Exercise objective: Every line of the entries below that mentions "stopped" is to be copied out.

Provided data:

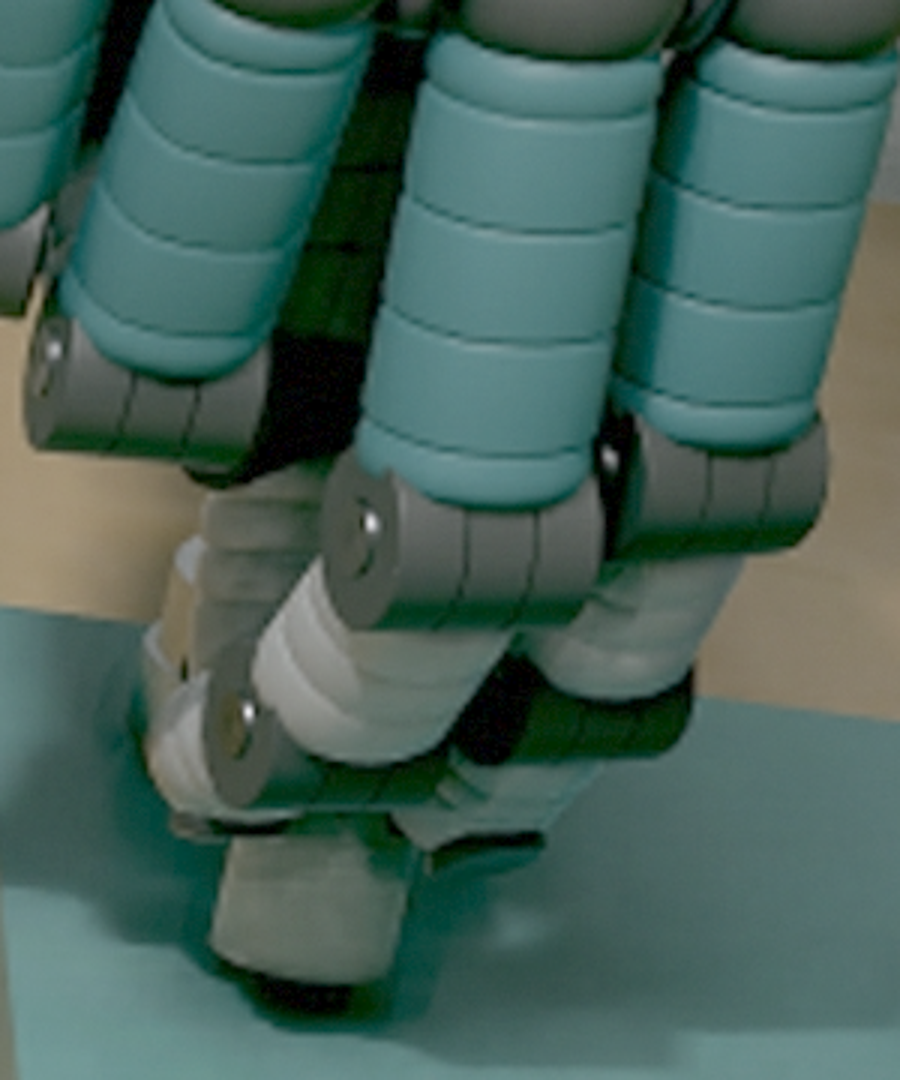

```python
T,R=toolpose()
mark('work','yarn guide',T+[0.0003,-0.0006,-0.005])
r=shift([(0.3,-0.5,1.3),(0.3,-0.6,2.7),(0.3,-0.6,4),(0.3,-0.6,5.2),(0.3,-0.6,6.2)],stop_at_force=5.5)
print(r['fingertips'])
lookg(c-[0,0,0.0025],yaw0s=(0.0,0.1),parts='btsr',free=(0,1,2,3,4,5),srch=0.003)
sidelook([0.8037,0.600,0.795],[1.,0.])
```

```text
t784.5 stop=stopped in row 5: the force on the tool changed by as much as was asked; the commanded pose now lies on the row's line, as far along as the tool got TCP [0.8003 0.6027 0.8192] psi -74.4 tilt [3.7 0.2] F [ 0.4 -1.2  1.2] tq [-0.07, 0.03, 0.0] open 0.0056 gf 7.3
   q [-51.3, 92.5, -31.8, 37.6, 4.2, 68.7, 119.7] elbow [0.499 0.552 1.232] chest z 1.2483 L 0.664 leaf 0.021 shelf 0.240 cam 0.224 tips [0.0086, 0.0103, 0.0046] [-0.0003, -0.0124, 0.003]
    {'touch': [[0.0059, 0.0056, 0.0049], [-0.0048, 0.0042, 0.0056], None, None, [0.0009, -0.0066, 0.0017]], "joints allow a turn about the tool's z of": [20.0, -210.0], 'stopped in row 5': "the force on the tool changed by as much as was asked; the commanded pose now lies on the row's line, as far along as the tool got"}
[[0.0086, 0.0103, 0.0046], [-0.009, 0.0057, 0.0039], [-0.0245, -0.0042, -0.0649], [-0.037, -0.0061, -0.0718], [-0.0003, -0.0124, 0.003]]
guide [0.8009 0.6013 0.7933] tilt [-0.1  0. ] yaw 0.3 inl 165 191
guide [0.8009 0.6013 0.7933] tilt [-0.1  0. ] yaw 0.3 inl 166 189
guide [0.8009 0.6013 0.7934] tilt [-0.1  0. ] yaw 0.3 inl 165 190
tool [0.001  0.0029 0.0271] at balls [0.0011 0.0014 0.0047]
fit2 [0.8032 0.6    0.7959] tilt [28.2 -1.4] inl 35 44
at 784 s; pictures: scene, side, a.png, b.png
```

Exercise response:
t784.5 stop=stopped in row 5: the force on the tool changed by as much as was asked; the commanded pose now lies on the row's line, as far along as the tool got TCP [0.8003 0.6027 0.8192] psi -74.4 tilt [3.7 0.2] F [ 0.4 -1.2  1.2] tq [-0.07, 0.03, 0.0] open 0.0056 gf 7.3
    {'touch': [[0.0059, 0.0056, 0.0049], [-0.0048, 0.0042, 0.0056], None, None, [0.0009, -0.0066, 0.0017]], "joints allow a turn about the tool's z of": [20.0, -210.0], 'stopped in row 5': "the force on the tool changed by as much as was asked; the commanded pose now lies on the row's line, as far along as the tool got"}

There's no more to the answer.